Media Privatisation and Conglomeration
The race is on to further privatize the internet, says Jeff Chester, executive director of the Center for Digital Democracy.
"The Internet's early promise as a medium where text, audio, video and data can be freely exchanged and the public interest can be served is increasingly being relegated to history's dustbin," he writes. "Today, the part of the Net that is public and accessible is shrinking, while the part of the Net tied to round-the-clock billing is poised to grow exponentially...
"Of course, the last concern in corporate boardrooms and Congress is how the privatization of the Net will affect free speech and the public interest.
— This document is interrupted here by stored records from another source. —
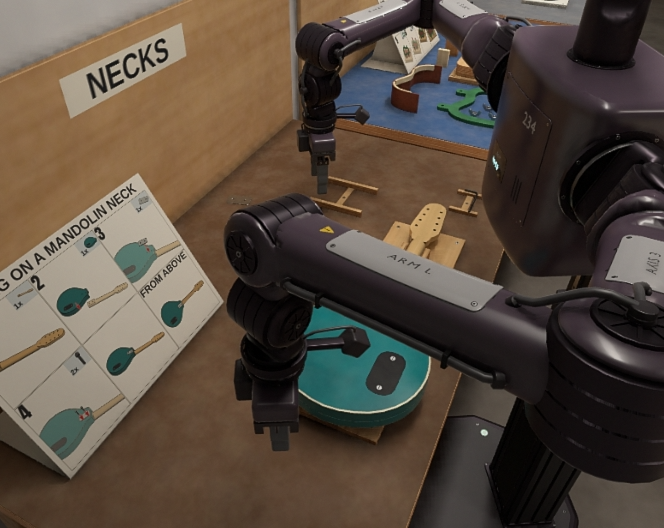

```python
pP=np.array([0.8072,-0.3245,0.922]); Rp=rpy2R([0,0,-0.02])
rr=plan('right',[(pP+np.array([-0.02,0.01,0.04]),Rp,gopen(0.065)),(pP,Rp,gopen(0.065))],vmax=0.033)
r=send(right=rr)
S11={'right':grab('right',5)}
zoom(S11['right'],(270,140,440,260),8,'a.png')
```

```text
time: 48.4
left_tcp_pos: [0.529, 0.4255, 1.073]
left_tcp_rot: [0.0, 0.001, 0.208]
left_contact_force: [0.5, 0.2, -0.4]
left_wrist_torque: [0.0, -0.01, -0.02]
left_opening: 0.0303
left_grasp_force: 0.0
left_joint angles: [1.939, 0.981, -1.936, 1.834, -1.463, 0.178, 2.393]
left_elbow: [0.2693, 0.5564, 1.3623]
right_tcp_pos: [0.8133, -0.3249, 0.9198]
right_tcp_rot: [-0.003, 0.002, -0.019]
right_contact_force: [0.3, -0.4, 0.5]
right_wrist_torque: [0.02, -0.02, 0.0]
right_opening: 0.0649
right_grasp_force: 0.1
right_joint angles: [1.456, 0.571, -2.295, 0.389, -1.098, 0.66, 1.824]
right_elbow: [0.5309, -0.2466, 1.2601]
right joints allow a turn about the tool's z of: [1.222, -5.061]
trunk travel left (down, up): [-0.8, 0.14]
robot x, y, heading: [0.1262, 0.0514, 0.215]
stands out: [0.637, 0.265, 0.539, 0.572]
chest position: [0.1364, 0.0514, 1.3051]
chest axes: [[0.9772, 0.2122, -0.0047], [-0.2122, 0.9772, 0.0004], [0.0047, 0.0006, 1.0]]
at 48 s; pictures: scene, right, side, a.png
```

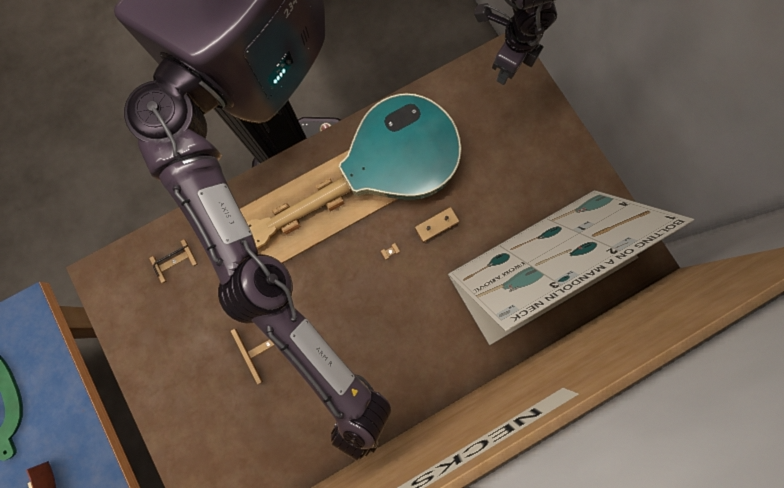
Just as C-Span and public broadcasting were crumbs thrown to the public the last time new communications technologies were developed, there's been little talk about insulating public-interest uses from a more 'metered' Internet."
A related article from Newsweek's Robert J. Samuelson argues, broadly, that such privatisation has positive effects. A "tyranny of the market," he suggests, brings "a triumph of popular tastes."
The assumed wisdom, Samuelson declares, is that the FCC's recent decision to lessen media ownership restrictions "will worsen the menacing concentration of media power and that this will—to exaggerate only slightly—imperil free speech, the diversity of opinion and perhaps democracy itself. All this is more than overwrought; it completely misrepresents reality."